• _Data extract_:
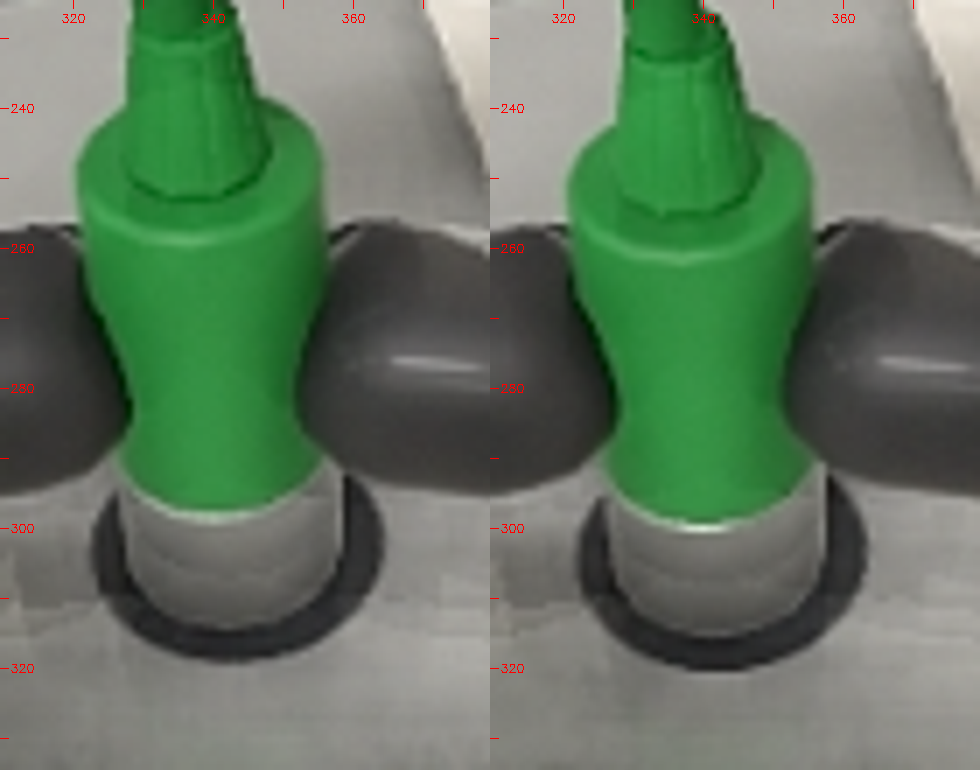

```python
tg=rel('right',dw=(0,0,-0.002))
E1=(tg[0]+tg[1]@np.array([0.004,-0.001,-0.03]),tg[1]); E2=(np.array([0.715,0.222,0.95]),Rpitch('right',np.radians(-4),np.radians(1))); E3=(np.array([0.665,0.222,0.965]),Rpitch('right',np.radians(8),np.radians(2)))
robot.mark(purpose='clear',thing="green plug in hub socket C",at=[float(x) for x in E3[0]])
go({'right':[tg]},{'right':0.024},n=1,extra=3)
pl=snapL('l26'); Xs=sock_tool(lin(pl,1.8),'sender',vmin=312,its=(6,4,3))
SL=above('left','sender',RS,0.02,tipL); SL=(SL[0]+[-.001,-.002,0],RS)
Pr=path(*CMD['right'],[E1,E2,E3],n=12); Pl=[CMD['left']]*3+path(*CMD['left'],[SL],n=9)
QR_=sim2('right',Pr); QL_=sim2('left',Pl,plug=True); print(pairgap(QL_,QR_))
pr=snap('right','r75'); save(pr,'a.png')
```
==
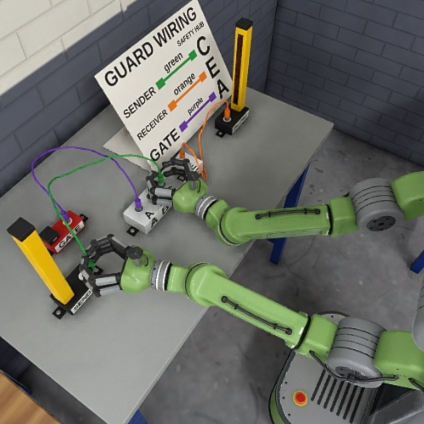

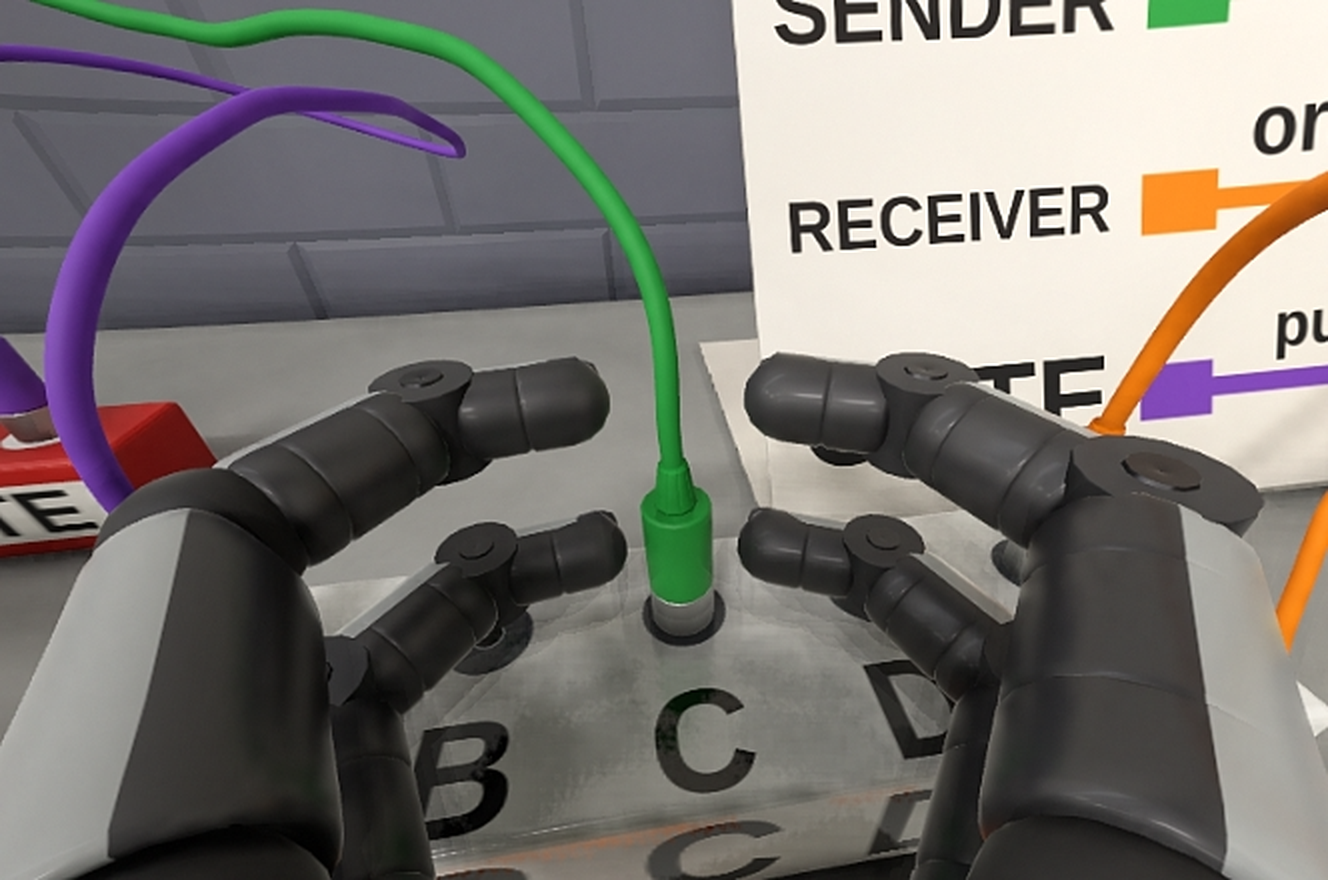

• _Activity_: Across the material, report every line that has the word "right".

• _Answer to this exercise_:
tg=rel('right',dw=(0,0,-0.002))
E1=(tg[0]+tg[1]@np.array([0.004,-0.001,-0.03]),tg[1]); E2=(np.array([0.715,0.222,0.95]),Rpitch('right',np.radians(-4),np.radians(1))); E3=(np.array([0.665,0.222,0.965]),Rpitch('right',np.radians(8),np.radians(2)))
go({'right':[tg]},{'right':0.024},n=1,extra=3)
Pr=path(*CMD['right'],[E1,E2,E3],n=12); Pl=[CMD['left']]*3+path(*CMD['left'],[SL],n=9)
QR_=sim2('right',Pr); QL_=sim2('left',Pl,plug=True); print(pairgap(QL_,QR_))
pr=snap('right','r75'); save(pr,'a.png')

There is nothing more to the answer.